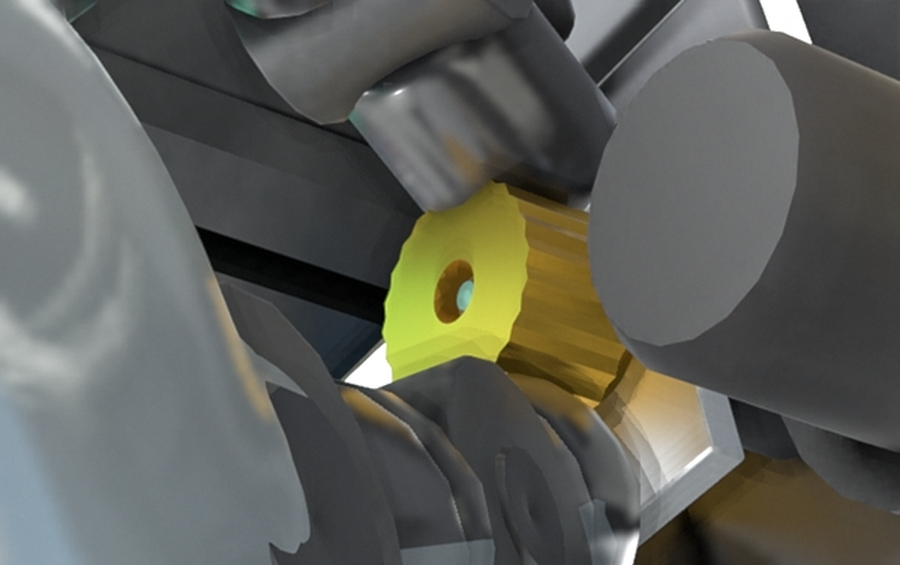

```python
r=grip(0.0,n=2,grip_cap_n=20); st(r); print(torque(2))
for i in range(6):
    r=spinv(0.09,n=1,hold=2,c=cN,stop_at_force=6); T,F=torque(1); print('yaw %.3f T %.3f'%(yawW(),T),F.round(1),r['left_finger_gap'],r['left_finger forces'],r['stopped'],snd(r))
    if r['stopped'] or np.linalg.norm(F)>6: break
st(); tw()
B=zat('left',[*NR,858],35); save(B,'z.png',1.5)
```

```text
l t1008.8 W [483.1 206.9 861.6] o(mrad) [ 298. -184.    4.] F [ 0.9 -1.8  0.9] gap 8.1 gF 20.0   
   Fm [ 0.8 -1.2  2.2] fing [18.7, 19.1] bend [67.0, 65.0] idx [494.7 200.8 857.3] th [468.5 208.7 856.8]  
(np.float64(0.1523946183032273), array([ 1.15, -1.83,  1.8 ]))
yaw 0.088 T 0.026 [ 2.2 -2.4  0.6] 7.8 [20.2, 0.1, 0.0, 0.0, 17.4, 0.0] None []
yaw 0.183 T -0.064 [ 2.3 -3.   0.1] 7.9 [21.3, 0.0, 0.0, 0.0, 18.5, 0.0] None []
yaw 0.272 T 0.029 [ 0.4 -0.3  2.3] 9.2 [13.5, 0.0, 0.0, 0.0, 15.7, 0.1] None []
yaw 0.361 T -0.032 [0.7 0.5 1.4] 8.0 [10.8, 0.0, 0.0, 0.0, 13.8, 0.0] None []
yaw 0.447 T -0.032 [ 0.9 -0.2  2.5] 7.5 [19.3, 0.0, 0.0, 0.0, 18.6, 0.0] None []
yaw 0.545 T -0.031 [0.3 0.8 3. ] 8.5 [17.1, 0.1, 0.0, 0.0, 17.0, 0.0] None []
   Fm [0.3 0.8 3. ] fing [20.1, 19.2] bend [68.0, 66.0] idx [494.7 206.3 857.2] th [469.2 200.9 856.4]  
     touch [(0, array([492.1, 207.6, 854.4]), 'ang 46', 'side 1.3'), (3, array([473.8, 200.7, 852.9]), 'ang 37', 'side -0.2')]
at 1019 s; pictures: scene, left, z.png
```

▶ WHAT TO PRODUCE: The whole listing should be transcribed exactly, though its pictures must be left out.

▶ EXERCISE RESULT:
```python
r=grip(0.0,n=2,grip_cap_n=20); st(r); print(torque(2))
for i in range(6):
    r=spinv(0.09,n=1,hold=2,c=cN,stop_at_force=6); T,F=torque(1); print('yaw %.3f T %.3f'%(yawW(),T),F.round(1),r['left_finger_gap'],r['left_finger forces'],r['stopped'],snd(r))
    if r['stopped'] or np.linalg.norm(F)>6: break
st(); tw()
B=zat('left',[*NR,858],35); save(B,'z.png',1.5)
```

```text
l t1008.8 W [483.1 206.9 861.6] o(mrad) [ 298. -184.    4.] F [ 0.9 -1.8  0.9] gap 8.1 gF 20.0   
   Fm [ 0.8 -1.2  2.2] fing [18.7, 19.1] bend [67.0, 65.0] idx [494.7 200.8 857.3] th [468.5 208.7 856.8]  
(np.float64(0.1523946183032273), array([ 1.15, -1.83,  1.8 ]))
yaw 0.088 T 0.026 [ 2.2 -2.4  0.6] 7.8 [20.2, 0.1, 0.0, 0.0, 17.4, 0.0] None []
yaw 0.183 T -0.064 [ 2.3 -3.   0.1] 7.9 [21.3, 0.0, 0.0, 0.0, 18.5, 0.0] None []
yaw 0.272 T 0.029 [ 0.4 -0.3  2.3] 9.2 [13.5, 0.0, 0.0, 0.0, 15.7, 0.1] None []
yaw 0.361 T -0.032 [0.7 0.5 1.4] 8.0 [10.8, 0.0, 0.0, 0.0, 13.8, 0.0] None []
yaw 0.447 T -0.032 [ 0.9 -0.2  2.5] 7.5 [19.3, 0.0, 0.0, 0.0, 18.6, 0.0] None []
yaw 0.545 T -0.031 [0.3 0.8 3. ] 8.5 [17.1, 0.1, 0.0, 0.0, 17.0, 0.0] None []
   Fm [0.3 0.8 3. ] fing [20.1, 19.2] bend [68.0, 66.0] idx [494.7 206.3 857.2] th [469.2 200.9 856.4]  
     touch [(0, array([492.1, 207.6, 854.4]), 'ang 46', 'side 1.3'), (3, array([473.8, 200.7, 852.9]), 'ang 37', 'side -0.2')]
at 1019 s; pictures: scene, left, z.png
```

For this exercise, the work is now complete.